EBoard 13: Inheritance

Warning This class is being recorded. At least I think it is.

Approximate overview

  • Administrivia
  • About MP4
  • Questions
  • Lab

Administrivia

Introductory notes

  • Warning! Today is Friday the 13th (class).
  • Congratulations to our Grinnellian of the week!
  • If it looks like VSCode is spending forever Java stuff, click on the “see more” link (something like that) and then close the box that appears.
  • Today is (almost) our last day on Java. Starting next week, we’ll be using Java to build ADTs, Data Structures, and Algorithms.
  • MP4 released.

Upcoming Token activities

Academic

  • Mentor session Sunday at 4pm.

Cultural

  • Book talk Thursday W@G

Peer

Wellness

Misc

Upcoming work

  • Monday: No reading, today’s lab

Friday PSA

MP4

See the assignment.

Yay! Fun!

Questions

You can ask questions about anything related to the class! Self gov says that you should ask those questions.

Java

Administrative stuff

In CSC-161, we got detailed instructions for each assignment, laying out each thing we were supposed to do. Here, we get vague generalities. That’s hard!

It’s at least partially intentional. I want you to get used to (a) dealing with incomplete specifications and (b) asking questions. As I hope class on Wednesday suggested, I’m happy to spend time in class answering questions.

It sucks that there are people who know much more than me here.

It does. I hope that things balance out as the semester progresses. We move on to algorithms and data structures next week.

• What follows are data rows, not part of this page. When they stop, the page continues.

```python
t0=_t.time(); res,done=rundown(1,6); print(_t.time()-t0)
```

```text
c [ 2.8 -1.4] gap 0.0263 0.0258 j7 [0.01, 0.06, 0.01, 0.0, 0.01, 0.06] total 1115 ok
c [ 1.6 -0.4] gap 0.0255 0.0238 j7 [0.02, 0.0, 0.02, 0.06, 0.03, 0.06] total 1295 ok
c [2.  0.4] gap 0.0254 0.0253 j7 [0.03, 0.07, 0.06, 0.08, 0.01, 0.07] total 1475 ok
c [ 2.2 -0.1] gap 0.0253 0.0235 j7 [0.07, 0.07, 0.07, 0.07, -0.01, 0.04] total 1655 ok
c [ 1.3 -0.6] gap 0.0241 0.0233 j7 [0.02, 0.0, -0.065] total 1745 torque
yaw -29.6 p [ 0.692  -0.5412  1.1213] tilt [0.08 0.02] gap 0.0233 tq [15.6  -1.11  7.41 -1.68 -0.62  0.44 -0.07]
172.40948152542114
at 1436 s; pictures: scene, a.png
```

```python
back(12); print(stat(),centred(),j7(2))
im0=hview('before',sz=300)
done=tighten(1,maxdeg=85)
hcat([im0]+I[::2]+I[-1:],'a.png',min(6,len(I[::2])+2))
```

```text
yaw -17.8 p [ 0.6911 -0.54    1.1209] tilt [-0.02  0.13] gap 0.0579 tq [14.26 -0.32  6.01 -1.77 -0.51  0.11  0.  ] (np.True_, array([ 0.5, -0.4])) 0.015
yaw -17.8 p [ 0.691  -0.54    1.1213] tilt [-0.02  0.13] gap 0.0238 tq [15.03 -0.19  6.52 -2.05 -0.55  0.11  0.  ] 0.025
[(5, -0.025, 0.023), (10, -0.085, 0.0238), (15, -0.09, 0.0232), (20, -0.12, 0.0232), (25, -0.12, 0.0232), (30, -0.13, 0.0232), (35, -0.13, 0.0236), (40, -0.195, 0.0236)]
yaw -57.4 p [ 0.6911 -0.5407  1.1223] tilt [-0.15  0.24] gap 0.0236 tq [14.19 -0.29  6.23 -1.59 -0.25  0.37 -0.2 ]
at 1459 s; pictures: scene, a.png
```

We’ll talk more about the power dynamics of this later.

Exceptions

Inheritance

Lab

  // Assume DecrementableCounter extends BasicCounter and
  // BasicCounter implements Counter.  Is this legal?
  Counter gamma = new DecrementableCounter(10);
  // However, we cannot treat gamma as a DecrementableCounter
  // (we can't access the method).

Inheritance basics you might have learned …

  • When you call a method on an object in a subclass, and the subclass does not implement the method, we get the method from the superclass.
  • When you call a method on an object in a subclass, and the subclass does implement the method, we get the method from the subclass.
  • (Similar with fields.)
  • You can use a member of a subclass anywhere you can use a member of its superclass. (That’s subtype polymorphism in action.)

Things you might have learned that often trip up students …

  • In deciding what methods you can call, Java relies on the declared type of an object.
  • In deciding what version of the method you do call, Java relies on the actual type of the object.
  • Java insists that we call the constructor of the superclass implicitly (zero-parameter) or explicitly.
  • That call must be the first thing in the constructor.